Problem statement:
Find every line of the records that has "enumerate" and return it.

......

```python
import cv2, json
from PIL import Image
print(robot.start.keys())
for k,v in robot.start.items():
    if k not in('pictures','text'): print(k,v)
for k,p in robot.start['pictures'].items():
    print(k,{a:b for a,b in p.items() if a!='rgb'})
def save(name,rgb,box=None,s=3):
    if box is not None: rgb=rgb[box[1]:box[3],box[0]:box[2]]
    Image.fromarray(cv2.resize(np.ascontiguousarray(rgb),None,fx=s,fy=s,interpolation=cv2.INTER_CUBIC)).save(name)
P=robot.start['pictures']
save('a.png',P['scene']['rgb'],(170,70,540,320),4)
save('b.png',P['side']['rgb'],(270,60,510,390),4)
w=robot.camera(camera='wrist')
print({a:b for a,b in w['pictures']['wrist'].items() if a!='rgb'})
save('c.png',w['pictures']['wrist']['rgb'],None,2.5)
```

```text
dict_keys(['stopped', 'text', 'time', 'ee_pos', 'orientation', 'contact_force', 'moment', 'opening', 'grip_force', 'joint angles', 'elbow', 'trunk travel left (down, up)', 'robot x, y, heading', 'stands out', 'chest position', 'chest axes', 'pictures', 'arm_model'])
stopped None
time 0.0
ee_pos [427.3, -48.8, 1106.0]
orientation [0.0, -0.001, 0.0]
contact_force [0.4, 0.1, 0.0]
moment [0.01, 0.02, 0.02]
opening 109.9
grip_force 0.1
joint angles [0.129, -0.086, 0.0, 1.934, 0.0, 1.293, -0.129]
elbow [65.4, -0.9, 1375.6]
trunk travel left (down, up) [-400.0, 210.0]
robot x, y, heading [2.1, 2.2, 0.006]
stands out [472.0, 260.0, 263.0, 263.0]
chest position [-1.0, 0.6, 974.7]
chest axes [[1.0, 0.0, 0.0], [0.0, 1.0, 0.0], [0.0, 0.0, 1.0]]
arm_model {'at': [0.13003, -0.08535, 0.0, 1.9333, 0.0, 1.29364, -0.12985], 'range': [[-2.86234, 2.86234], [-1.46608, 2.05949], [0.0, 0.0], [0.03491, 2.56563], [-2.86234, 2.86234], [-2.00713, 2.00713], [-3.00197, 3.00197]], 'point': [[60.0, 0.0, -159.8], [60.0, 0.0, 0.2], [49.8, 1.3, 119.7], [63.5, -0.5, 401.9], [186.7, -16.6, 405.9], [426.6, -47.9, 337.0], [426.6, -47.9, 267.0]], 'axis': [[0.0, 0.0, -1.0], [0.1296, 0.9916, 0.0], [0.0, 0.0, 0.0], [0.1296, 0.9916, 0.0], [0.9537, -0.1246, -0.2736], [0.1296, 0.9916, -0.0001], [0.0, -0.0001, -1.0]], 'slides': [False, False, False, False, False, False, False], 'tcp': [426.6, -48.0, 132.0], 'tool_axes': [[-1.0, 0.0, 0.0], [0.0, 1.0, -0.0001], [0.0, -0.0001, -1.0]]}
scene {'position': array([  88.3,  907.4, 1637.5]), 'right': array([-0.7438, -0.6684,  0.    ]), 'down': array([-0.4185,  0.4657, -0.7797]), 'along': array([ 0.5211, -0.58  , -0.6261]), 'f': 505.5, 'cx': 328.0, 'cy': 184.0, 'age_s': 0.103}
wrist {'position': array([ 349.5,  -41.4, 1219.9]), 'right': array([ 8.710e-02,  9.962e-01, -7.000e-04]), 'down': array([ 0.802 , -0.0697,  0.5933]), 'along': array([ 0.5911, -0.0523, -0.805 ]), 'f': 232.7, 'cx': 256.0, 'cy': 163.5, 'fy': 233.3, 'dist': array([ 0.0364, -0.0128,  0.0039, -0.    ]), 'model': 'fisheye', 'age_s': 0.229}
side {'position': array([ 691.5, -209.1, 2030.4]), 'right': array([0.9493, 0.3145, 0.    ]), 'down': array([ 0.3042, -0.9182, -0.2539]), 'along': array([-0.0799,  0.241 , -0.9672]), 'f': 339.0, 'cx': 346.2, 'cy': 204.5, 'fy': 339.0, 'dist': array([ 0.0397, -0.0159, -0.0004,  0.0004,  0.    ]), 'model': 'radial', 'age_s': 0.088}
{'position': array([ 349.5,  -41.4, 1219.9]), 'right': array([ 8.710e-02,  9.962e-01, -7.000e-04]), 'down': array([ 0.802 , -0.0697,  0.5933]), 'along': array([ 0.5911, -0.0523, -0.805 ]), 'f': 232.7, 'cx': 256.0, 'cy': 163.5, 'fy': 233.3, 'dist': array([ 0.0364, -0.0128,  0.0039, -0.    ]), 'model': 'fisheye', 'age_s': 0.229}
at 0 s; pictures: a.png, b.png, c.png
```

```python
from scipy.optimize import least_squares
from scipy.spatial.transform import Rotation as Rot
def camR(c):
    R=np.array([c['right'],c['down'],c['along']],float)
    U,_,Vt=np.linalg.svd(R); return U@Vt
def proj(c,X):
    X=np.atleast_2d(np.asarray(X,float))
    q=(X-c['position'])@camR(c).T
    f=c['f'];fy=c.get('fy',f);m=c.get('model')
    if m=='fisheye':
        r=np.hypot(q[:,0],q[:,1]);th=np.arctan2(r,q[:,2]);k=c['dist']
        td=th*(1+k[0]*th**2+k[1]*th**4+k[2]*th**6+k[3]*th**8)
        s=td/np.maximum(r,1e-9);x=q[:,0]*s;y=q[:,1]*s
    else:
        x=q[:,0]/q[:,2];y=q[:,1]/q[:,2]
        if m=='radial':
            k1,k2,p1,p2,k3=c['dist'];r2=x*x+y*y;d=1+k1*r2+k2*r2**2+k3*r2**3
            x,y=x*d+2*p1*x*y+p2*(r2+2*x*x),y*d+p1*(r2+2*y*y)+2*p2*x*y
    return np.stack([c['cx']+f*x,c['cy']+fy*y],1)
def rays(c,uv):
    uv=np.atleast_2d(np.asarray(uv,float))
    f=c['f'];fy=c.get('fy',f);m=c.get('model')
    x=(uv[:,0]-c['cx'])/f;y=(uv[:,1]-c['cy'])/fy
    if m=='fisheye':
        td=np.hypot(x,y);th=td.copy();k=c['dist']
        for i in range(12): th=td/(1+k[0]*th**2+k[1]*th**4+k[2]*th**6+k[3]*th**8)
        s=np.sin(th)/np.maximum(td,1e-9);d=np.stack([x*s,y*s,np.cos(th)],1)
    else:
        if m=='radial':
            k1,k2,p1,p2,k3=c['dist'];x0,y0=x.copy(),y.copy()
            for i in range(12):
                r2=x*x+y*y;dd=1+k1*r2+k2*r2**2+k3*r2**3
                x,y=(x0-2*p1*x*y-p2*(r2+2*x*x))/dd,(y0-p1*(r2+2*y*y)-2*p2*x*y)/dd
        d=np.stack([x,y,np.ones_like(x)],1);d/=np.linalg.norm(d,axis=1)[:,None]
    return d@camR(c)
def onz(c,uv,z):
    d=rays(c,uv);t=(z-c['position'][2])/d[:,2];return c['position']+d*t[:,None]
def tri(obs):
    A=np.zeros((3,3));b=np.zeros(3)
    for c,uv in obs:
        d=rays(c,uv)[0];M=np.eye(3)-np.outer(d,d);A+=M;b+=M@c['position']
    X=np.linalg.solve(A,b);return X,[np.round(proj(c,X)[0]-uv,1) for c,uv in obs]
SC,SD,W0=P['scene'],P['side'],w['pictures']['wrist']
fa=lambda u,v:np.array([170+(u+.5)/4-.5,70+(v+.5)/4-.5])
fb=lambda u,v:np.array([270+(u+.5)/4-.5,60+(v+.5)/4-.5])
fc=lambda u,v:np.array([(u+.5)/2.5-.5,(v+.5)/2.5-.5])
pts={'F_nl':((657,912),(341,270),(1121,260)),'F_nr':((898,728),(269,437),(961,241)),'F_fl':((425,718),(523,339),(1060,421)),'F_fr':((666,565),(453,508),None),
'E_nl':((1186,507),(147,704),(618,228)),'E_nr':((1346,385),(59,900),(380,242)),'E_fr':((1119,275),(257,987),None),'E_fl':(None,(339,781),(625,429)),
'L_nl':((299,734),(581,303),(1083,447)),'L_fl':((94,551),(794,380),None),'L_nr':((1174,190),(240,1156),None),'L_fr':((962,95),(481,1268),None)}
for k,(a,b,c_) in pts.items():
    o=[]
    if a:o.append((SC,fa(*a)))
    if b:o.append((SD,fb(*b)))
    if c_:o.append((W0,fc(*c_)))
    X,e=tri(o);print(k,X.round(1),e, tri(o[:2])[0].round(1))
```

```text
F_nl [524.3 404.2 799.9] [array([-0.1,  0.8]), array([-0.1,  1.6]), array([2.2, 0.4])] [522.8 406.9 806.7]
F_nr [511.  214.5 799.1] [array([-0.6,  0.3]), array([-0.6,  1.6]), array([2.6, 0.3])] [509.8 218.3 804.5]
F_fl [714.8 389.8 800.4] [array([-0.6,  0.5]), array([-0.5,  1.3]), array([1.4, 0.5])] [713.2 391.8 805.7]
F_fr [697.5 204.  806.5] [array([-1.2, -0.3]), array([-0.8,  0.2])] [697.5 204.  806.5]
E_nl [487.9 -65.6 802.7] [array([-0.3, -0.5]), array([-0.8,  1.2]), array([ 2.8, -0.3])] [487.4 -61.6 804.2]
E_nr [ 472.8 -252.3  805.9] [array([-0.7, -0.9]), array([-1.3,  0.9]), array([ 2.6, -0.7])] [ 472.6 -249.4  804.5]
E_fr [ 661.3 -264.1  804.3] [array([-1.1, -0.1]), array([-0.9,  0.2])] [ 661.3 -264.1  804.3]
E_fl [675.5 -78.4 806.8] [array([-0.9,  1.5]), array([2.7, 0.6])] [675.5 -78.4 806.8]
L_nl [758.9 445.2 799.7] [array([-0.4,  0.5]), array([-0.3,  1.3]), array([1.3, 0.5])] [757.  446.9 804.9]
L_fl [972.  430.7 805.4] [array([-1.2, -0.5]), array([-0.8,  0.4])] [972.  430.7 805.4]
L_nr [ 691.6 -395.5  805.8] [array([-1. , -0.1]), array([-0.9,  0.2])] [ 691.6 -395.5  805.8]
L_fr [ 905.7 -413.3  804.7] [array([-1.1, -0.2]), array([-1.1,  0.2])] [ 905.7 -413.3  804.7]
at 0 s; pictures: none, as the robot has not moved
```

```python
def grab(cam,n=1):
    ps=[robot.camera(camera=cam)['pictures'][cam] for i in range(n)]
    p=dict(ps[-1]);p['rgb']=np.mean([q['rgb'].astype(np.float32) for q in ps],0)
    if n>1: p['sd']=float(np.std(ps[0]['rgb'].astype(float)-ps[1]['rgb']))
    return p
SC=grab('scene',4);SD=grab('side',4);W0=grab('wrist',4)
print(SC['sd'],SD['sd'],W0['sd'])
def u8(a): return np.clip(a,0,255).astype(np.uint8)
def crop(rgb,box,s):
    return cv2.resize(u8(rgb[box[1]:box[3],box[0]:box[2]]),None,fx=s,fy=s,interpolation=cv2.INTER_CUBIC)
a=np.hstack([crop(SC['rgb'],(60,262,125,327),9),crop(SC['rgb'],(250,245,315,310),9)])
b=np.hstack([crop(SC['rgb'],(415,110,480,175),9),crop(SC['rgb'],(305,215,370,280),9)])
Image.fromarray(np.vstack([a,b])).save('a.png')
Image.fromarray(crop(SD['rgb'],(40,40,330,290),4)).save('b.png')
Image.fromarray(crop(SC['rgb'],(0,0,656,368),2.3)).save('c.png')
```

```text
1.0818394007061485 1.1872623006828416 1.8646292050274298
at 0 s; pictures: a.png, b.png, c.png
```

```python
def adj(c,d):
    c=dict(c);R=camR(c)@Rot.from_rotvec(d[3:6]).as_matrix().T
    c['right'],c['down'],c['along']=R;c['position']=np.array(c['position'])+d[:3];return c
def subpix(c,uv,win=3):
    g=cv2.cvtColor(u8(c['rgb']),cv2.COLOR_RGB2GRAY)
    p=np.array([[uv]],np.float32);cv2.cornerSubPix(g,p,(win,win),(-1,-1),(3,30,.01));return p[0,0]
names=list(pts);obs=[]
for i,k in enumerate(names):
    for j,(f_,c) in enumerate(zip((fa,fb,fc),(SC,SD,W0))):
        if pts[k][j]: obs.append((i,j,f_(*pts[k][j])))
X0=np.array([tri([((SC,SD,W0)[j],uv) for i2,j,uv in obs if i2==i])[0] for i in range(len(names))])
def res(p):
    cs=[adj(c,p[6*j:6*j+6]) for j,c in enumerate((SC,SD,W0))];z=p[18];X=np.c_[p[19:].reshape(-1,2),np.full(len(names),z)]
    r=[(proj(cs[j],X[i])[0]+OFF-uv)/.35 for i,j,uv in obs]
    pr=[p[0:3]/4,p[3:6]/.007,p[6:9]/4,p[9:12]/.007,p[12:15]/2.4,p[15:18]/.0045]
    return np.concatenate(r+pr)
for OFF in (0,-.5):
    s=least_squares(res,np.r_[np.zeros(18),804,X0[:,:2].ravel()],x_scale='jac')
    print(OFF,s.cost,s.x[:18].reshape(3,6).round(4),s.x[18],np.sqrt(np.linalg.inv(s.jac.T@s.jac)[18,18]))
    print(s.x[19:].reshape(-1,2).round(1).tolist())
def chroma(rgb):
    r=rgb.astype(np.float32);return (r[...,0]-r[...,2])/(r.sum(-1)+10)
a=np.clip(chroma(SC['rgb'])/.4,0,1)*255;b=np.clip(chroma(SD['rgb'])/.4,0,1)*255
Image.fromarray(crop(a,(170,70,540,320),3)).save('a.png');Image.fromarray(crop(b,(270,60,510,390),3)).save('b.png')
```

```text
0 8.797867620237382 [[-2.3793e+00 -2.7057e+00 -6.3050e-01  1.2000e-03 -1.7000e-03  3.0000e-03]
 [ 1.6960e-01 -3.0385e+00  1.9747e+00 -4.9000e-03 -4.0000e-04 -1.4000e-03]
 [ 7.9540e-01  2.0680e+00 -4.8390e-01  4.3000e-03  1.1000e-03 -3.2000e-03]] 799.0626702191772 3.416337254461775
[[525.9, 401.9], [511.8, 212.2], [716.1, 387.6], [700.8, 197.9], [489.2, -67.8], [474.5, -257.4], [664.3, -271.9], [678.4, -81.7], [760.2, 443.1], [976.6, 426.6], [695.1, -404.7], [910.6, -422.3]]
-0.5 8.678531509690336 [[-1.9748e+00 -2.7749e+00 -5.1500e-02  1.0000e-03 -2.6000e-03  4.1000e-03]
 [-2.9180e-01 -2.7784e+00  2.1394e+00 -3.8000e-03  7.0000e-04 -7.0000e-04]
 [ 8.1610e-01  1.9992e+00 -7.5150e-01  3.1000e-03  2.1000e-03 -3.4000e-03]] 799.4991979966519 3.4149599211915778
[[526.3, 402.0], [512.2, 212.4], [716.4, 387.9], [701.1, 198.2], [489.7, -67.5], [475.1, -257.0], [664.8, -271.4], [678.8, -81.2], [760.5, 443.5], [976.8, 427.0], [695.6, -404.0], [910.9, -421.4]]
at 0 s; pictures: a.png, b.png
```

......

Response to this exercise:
for i,k in enumerate(names):
    for j,(f_,c) in enumerate(zip((fa,fb,fc),(SC,SD,W0))):
    cs=[adj(c,p[6*j:6*j+6]) for j,c in enumerate((SC,SD,W0))];z=p[18];X=np.c_[p[19:].reshape(-1,2),np.full(len(names),z)]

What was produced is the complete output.